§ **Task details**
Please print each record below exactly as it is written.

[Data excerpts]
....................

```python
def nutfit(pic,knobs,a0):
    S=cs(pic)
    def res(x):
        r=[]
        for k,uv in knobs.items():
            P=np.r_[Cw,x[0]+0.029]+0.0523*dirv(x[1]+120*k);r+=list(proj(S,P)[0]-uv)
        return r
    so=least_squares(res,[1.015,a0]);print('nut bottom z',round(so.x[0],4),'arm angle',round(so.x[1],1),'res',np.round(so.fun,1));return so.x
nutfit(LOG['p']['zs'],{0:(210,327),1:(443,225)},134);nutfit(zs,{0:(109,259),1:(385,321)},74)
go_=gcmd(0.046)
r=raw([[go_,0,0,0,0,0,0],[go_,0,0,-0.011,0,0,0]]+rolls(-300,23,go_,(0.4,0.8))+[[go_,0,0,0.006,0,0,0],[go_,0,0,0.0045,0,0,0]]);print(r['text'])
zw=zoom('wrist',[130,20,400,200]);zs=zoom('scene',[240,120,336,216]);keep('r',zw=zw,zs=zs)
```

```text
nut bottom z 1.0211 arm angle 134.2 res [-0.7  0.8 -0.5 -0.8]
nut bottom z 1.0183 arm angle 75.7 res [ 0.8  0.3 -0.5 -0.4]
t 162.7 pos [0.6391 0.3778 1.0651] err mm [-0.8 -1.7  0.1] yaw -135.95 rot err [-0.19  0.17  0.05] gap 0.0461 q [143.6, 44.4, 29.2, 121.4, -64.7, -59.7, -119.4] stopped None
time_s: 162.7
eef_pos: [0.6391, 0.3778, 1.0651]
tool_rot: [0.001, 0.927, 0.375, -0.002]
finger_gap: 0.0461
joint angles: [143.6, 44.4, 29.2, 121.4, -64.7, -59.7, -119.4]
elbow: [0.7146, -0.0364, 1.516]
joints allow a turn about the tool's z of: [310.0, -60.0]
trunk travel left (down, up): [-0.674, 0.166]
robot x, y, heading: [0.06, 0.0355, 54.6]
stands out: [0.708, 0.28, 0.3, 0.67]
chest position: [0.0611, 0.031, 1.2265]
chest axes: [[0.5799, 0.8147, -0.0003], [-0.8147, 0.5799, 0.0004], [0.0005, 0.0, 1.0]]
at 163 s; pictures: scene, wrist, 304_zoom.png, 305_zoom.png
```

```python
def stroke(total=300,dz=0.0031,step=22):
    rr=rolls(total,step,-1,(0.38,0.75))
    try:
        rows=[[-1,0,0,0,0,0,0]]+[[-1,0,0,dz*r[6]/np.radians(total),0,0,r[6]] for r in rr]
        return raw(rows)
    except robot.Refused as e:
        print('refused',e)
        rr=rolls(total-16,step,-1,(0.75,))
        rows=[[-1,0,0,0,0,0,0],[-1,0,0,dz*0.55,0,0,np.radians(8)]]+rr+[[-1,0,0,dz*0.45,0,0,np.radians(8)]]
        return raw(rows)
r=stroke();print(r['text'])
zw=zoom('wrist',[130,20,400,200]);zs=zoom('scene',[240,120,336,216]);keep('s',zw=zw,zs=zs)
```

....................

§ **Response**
```python
def nutfit(pic,knobs,a0):
    S=cs(pic)
    def res(x):
        r=[]
        for k,uv in knobs.items():
            P=np.r_[Cw,x[0]+0.029]+0.0523*dirv(x[1]+120*k);r+=list(proj(S,P)[0]-uv)
        return r
    so=least_squares(res,[1.015,a0]);print('nut bottom z',round(so.x[0],4),'arm angle',round(so.x[1],1),'res',np.round(so.fun,1));return so.x
nutfit(LOG['p']['zs'],{0:(210,327),1:(443,225)},134);nutfit(zs,{0:(109,259),1:(385,321)},74)
go_=gcmd(0.046)
r=raw([[go_,0,0,0,0,0,0],[go_,0,0,-0.011,0,0,0]]+rolls(-300,23,go_,(0.4,0.8))+[[go_,0,0,0.006,0,0,0],[go_,0,0,0.0045,0,0,0]]);print(r['text'])
zw=zoom('wrist',[130,20,400,200]);zs=zoom('scene',[240,120,336,216]);keep('r',zw=zw,zs=zs)
```

```text
nut bottom z 1.0211 arm angle 134.2 res [-0.7  0.8 -0.5 -0.8]
nut bottom z 1.0183 arm angle 75.7 res [ 0.8  0.3 -0.5 -0.4]
t 162.7 pos [0.6391 0.3778 1.0651] err mm [-0.8 -1.7  0.1] yaw -135.95 rot err [-0.19  0.17  0.05] gap 0.0461 q [143.6, 44.4, 29.2, 121.4, -64.7, -59.7, -119.4] stopped None
time_s: 162.7
eef_pos: [0.6391, 0.3778, 1.0651]
tool_rot: [0.001, 0.927, 0.375, -0.002]
finger_gap: 0.0461
joint angles: [143.6, 44.4, 29.2, 121.4, -64.7, -59.7, -119.4]
elbow: [0.7146, -0.0364, 1.516]
joints allow a turn about the tool's z of: [310.0, -60.0]
trunk travel left (down, up): [-0.674, 0.166]
robot x, y, heading: [0.06, 0.0355, 54.6]
stands out: [0.708, 0.28, 0.3, 0.67]
chest position: [0.0611, 0.031, 1.2265]
chest axes: [[0.5799, 0.8147, -0.0003], [-0.8147, 0.5799, 0.0004], [0.0005, 0.0, 1.0]]
at 163 s; pictures: scene, wrist, 304_zoom.png, 305_zoom.png
```

```python
def stroke(total=300,dz=0.0031,step=22):
    rr=rolls(total,step,-1,(0.38,0.75))
    try:
        rows=[[-1,0,0,0,0,0,0]]+[[-1,0,0,dz*r[6]/np.radians(total),0,0,r[6]] for r in rr]
        return raw(rows)
    except robot.Refused as e:
        print('refused',e)
        rr=rolls(total-16,step,-1,(0.75,))
        rows=[[-1,0,0,0,0,0,0],[-1,0,0,dz*0.55,0,0,np.radians(8)]]+rr+[[-1,0,0,dz*0.45,0,0,np.radians(8)]]
        return raw(rows)
r=stroke();print(r['text'])
zw=zoom('wrist',[130,20,400,200]);zs=zoom('scene',[240,120,336,216]);keep('s',zw=zw,zs=zs)
```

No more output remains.